Me encantan los animales, pero creo que el crecimiento de
los movimientos para defender sus derechos, son reflejo también de la
incredulidad frente a lo que llamamos “humanidad”. Las personas tienden cada
día más a preferir la fidelidad de una mascota, antes que las sinuosidades del
comportamiento de un amigo/pareja/familiar. Bastante comprensible, aunque estoy
lejos de asumirlo como un lineamiento personal.
La vida está llena de riesgos. Y uno de los principales
dice relación con el vínculo que establecemos con las demás personas. Podemos discutir cuáles son las razones, pero
hoy enfrentamos al mundo con diversos escudos, corazas y campos de fuerza,
dependiendo de las experiencias personales.

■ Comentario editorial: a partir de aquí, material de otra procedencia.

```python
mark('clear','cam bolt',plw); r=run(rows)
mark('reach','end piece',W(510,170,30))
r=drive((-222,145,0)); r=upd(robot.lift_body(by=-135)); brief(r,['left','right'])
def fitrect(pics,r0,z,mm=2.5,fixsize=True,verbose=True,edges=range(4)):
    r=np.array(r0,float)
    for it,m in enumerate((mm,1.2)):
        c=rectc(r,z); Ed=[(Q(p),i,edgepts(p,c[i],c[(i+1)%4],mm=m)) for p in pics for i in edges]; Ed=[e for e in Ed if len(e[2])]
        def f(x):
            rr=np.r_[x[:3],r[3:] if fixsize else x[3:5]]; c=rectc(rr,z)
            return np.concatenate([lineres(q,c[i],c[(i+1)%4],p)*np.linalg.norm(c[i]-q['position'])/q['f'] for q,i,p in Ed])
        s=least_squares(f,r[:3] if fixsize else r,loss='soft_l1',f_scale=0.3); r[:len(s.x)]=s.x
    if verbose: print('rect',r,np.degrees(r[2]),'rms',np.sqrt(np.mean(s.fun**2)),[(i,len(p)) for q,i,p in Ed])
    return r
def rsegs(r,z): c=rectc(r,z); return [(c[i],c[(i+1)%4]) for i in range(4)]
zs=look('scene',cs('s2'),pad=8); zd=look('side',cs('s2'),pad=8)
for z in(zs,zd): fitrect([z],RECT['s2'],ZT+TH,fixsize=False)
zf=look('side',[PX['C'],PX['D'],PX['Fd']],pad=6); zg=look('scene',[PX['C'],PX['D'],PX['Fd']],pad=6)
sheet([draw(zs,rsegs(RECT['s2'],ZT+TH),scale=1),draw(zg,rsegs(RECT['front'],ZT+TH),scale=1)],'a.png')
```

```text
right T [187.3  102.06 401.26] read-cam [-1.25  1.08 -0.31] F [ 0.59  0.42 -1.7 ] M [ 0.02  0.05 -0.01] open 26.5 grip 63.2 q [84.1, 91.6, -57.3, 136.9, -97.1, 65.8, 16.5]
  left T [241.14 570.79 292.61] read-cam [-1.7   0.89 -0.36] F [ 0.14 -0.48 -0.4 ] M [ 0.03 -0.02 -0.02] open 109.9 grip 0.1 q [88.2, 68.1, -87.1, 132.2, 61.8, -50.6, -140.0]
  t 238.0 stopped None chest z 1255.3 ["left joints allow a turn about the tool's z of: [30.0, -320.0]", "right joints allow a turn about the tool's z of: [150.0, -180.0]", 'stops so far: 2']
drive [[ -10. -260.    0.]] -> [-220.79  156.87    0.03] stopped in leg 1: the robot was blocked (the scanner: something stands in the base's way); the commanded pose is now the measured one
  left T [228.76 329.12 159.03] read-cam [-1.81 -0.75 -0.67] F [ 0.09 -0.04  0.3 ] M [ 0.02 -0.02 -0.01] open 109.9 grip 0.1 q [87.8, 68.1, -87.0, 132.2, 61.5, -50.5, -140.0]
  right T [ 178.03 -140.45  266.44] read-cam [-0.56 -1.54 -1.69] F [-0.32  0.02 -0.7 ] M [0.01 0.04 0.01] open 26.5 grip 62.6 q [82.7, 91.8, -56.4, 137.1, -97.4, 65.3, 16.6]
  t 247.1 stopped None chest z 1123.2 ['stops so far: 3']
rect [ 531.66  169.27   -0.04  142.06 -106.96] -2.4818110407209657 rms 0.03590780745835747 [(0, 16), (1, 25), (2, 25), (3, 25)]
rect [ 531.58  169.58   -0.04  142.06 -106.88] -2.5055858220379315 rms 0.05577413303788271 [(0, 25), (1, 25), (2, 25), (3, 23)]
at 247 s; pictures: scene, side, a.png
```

Los niños, en cambio, se entregan siempre al 100% frente
a cada oportunidad que se les presenta. No clasifican a las personas, no las
juzgan a primera vista, no las critican, no hablan mal de ellas cuando no
están. De hecho, comienzan siempre de la base de que todas las personas son
buenas. Durante las últimas semanas, por ejemplo, me ha hervido la cabeza
respondiéndole a Darío su pregunta recurrente “¿Por qué algunas personas son
malas?
A mí mismo, me cuesta responder a esa pregunta. Y es
inevitable recordar la época en que nuestras creencias infantiles comienzan a
caer una a una, como piezas de un dominó, dejándonos en una orfandad bastante
impactante, pues nos devuelve a nosotros la decisión respecto a ¿Cómo
enfrentaremos al mundo ahora que sabemos todo esto?
Elegí varias maneras durante años. Pero hace un tiempo me
estacioné en mi preferida: la de seguir creyendo. Sí, porque aunque el mundo se
obstine en decirte que las personas no son de fiar; que lo pasarás mal; que te
harán sufrir; lo he pasado mucho mejor y he disfrutado muchas más cosas,
manteniendo la fe a tope.
Lo de perder o salir trasquilado es parte de la vida.
Casi, diría yo, del encanto de la vida.